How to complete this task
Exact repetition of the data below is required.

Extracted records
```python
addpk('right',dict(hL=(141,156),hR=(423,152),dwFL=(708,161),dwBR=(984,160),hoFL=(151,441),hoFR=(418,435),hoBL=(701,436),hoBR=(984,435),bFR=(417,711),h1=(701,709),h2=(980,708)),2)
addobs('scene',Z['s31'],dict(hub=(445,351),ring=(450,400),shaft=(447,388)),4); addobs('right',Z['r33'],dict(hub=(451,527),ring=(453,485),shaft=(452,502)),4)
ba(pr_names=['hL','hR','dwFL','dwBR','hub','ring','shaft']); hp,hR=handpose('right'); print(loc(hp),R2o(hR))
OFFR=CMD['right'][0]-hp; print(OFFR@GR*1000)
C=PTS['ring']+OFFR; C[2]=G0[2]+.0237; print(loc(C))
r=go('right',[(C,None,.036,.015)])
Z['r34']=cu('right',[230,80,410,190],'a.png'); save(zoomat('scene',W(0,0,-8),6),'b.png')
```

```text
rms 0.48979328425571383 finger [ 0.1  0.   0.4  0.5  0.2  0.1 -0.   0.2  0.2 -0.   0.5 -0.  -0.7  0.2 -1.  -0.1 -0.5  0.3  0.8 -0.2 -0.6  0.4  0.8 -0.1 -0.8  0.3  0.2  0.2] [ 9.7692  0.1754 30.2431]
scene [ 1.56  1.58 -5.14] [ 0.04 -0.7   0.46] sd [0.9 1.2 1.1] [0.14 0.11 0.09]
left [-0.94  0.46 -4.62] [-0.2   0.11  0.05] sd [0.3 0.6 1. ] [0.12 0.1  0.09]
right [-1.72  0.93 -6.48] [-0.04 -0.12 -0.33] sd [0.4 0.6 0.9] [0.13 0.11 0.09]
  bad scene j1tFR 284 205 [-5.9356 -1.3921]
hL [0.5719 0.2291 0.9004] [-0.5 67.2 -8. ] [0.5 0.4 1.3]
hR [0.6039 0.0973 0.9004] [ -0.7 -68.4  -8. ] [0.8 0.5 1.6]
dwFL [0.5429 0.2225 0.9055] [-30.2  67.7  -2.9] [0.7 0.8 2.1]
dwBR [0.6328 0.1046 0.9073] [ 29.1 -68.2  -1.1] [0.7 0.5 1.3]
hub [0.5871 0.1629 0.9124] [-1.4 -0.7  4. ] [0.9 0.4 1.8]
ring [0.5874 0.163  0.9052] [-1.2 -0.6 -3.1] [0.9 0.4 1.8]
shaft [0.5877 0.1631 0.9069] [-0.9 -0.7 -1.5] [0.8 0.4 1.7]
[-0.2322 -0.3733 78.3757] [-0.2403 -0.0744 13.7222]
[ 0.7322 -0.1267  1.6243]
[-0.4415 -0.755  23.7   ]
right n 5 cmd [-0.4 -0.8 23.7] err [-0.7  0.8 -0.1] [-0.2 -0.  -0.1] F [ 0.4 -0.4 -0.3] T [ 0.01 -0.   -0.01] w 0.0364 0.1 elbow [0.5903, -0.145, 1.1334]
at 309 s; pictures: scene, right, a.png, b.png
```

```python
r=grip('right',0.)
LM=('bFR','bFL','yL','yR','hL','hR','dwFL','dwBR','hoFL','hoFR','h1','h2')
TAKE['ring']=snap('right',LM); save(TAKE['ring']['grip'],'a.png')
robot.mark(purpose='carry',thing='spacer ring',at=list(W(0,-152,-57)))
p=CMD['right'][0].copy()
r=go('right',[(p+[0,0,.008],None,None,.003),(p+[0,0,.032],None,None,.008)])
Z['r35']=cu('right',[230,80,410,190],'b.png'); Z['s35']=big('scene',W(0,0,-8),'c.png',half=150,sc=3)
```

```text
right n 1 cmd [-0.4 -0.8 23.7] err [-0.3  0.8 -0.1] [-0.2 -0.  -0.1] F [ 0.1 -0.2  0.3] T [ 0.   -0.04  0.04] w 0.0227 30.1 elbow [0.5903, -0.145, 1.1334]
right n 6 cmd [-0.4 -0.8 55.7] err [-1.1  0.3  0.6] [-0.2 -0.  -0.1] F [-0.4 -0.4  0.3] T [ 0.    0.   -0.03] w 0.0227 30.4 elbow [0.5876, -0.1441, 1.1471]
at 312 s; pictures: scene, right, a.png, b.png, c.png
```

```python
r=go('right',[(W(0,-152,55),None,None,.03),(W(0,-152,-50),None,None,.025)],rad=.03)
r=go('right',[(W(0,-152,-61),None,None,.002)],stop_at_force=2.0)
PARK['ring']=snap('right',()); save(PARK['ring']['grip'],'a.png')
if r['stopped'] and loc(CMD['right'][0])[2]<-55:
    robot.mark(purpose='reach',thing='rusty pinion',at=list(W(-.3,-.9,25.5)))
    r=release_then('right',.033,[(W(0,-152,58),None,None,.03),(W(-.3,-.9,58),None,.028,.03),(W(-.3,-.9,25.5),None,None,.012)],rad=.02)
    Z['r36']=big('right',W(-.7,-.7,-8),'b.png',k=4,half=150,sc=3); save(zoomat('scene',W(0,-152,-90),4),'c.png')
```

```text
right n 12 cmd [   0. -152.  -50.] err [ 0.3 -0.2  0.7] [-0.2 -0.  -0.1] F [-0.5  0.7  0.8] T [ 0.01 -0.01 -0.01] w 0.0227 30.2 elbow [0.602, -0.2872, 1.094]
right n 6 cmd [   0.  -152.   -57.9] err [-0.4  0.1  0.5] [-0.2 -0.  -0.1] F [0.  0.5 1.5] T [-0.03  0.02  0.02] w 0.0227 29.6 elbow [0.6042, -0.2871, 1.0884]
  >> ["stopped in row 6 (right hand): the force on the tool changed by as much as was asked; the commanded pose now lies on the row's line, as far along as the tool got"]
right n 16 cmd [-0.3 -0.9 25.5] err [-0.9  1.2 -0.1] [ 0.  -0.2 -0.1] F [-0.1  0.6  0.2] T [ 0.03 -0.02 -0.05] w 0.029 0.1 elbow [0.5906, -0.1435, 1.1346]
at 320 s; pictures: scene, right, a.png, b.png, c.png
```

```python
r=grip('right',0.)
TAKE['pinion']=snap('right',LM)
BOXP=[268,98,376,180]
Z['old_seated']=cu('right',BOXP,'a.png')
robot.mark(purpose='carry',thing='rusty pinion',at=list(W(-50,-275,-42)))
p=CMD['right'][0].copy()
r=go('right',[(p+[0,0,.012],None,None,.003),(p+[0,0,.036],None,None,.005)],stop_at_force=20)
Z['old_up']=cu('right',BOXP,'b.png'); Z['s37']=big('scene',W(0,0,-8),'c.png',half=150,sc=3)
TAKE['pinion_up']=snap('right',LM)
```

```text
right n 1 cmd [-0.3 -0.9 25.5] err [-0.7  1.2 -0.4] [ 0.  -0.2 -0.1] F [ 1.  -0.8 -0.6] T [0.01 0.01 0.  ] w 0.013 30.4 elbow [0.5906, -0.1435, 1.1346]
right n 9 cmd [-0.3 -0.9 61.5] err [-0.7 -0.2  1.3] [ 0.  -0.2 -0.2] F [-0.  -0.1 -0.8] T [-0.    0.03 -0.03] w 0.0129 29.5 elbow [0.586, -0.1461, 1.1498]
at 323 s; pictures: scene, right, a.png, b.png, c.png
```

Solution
```python
addpk('right',dict(hL=(141,156),hR=(423,152),dwFL=(708,161),dwBR=(984,160),hoFL=(151,441),hoFR=(418,435),hoBL=(701,436),hoBR=(984,435),bFR=(417,711),h1=(701,709),h2=(980,708)),2)
addobs('scene',Z['s31'],dict(hub=(445,351),ring=(450,400),shaft=(447,388)),4); addobs('right',Z['r33'],dict(hub=(451,527),ring=(453,485),shaft=(452,502)),4)
ba(pr_names=['hL','hR','dwFL','dwBR','hub','ring','shaft']); hp,hR=handpose('right'); print(loc(hp),R2o(hR))
OFFR=CMD['right'][0]-hp; print(OFFR@GR*1000)
C=PTS['ring']+OFFR; C[2]=G0[2]+.0237; print(loc(C))
r=go('right',[(C,None,.036,.015)])
Z['r34']=cu('right',[230,80,410,190],'a.png'); save(zoomat('scene',W(0,0,-8),6),'b.png')
```

```text
rms 0.48979328425571383 finger [ 0.1  0.   0.4  0.5  0.2  0.1 -0.   0.2  0.2 -0.   0.5 -0.  -0.7  0.2 -1.  -0.1 -0.5  0.3  0.8 -0.2 -0.6  0.4  0.8 -0.1 -0.8  0.3  0.2  0.2] [ 9.7692  0.1754 30.2431]
scene [ 1.56  1.58 -5.14] [ 0.04 -0.7   0.46] sd [0.9 1.2 1.1] [0.14 0.11 0.09]
left [-0.94  0.46 -4.62] [-0.2   0.11  0.05] sd [0.3 0.6 1. ] [0.12 0.1  0.09]
right [-1.72  0.93 -6.48] [-0.04 -0.12 -0.33] sd [0.4 0.6 0.9] [0.13 0.11 0.09]
  bad scene j1tFR 284 205 [-5.9356 -1.3921]
hL [0.5719 0.2291 0.9004] [-0.5 67.2 -8. ] [0.5 0.4 1.3]
hR [0.6039 0.0973 0.9004] [ -0.7 -68.4  -8. ] [0.8 0.5 1.6]
dwFL [0.5429 0.2225 0.9055] [-30.2  67.7  -2.9] [0.7 0.8 2.1]
dwBR [0.6328 0.1046 0.9073] [ 29.1 -68.2  -1.1] [0.7 0.5 1.3]
hub [0.5871 0.1629 0.9124] [-1.4 -0.7  4. ] [0.9 0.4 1.8]
ring [0.5874 0.163  0.9052] [-1.2 -0.6 -3.1] [0.9 0.4 1.8]
shaft [0.5877 0.1631 0.9069] [-0.9 -0.7 -1.5] [0.8 0.4 1.7]
[-0.2322 -0.3733 78.3757] [-0.2403 -0.0744 13.7222]
[ 0.7322 -0.1267  1.6243]
[-0.4415 -0.755  23.7   ]
right n 5 cmd [-0.4 -0.8 23.7] err [-0.7  0.8 -0.1] [-0.2 -0.  -0.1] F [ 0.4 -0.4 -0.3] T [ 0.01 -0.   -0.01] w 0.0364 0.1 elbow [0.5903, -0.145, 1.1334]
at 309 s; pictures: scene, right, a.png, b.png
```

```python
r=grip('right',0.)
LM=('bFR','bFL','yL','yR','hL','hR','dwFL','dwBR','hoFL','hoFR','h1','h2')
TAKE['ring']=snap('right',LM); save(TAKE['ring']['grip'],'a.png')
robot.mark(purpose='carry',thing='spacer ring',at=list(W(0,-152,-57)))
p=CMD['right'][0].copy()
r=go('right',[(p+[0,0,.008],None,None,.003),(p+[0,0,.032],None,None,.008)])
Z['r35']=cu('right',[230,80,410,190],'b.png'); Z['s35']=big('scene',W(0,0,-8),'c.png',half=150,sc=3)
```

```text
right n 1 cmd [-0.4 -0.8 23.7] err [-0.3  0.8 -0.1] [-0.2 -0.  -0.1] F [ 0.1 -0.2  0.3] T [ 0.   -0.04  0.04] w 0.0227 30.1 elbow [0.5903, -0.145, 1.1334]
right n 6 cmd [-0.4 -0.8 55.7] err [-1.1  0.3  0.6] [-0.2 -0.  -0.1] F [-0.4 -0.4  0.3] T [ 0.    0.   -0.03] w 0.0227 30.4 elbow [0.5876, -0.1441, 1.1471]
at 312 s; pictures: scene, right, a.png, b.png, c.png
```

```python
r=go('right',[(W(0,-152,55),None,None,.03),(W(0,-152,-50),None,None,.025)],rad=.03)
r=go('right',[(W(0,-152,-61),None,None,.002)],stop_at_force=2.0)
PARK['ring']=snap('right',()); save(PARK['ring']['grip'],'a.png')
if r['stopped'] and loc(CMD['right'][0])[2]<-55:
    robot.mark(purpose='reach',thing='rusty pinion',at=list(W(-.3,-.9,25.5)))
    r=release_then('right',.033,[(W(0,-152,58),None,None,.03),(W(-.3,-.9,58),None,.028,.03),(W(-.3,-.9,25.5),None,None,.012)],rad=.02)
    Z['r36']=big('right',W(-.7,-.7,-8),'b.png',k=4,half=150,sc=3); save(zoomat('scene',W(0,-152,-90),4),'c.png')
```

```text
right n 12 cmd [   0. -152.  -50.] err [ 0.3 -0.2  0.7] [-0.2 -0.  -0.1] F [-0.5  0.7  0.8] T [ 0.01 -0.01 -0.01] w 0.0227 30.2 elbow [0.602, -0.2872, 1.094]
right n 6 cmd [   0.  -152.   -57.9] err [-0.4  0.1  0.5] [-0.2 -0.  -0.1] F [0.  0.5 1.5] T [-0.03  0.02  0.02] w 0.0227 29.6 elbow [0.6042, -0.2871, 1.0884]
  >> ["stopped in row 6 (right hand): the force on the tool changed by as much as was asked; the commanded pose now lies on the row's line, as far along as the tool got"]
right n 16 cmd [-0.3 -0.9 25.5] err [-0.9  1.2 -0.1] [ 0.  -0.2 -0.1] F [-0.1  0.6  0.2] T [ 0.03 -0.02 -0.05] w 0.029 0.1 elbow [0.5906, -0.1435, 1.1346]
at 320 s; pictures: scene, right, a.png, b.png, c.png
```

```python
r=grip('right',0.)
TAKE['pinion']=snap('right',LM)
BOXP=[268,98,376,180]
Z['old_seated']=cu('right',BOXP,'a.png')
robot.mark(purpose='carry',thing='rusty pinion',at=list(W(-50,-275,-42)))
p=CMD['right'][0].copy()
r=go('right',[(p+[0,0,.012],None,None,.003),(p+[0,0,.036],None,None,.005)],stop_at_force=20)
Z['old_up']=cu('right',BOXP,'b.png'); Z['s37']=big('scene',W(0,0,-8),'c.png',half=150,sc=3)
TAKE['pinion_up']=snap('right',LM)
```

```text
right n 1 cmd [-0.3 -0.9 25.5] err [-0.7  1.2 -0.4] [ 0.  -0.2 -0.1] F [ 1.  -0.8 -0.6] T [0.01 0.01 0.  ] w 0.013 30.4 elbow [0.5906, -0.1435, 1.1346]
right n 9 cmd [-0.3 -0.9 61.5] err [-0.7 -0.2  1.3] [ 0.  -0.2 -0.2] F [-0.  -0.1 -0.8] T [-0.    0.03 -0.03] w 0.0129 29.5 elbow [0.586, -0.1461, 1.1498]
at 323 s; pictures: scene, right, a.png, b.png, c.png
```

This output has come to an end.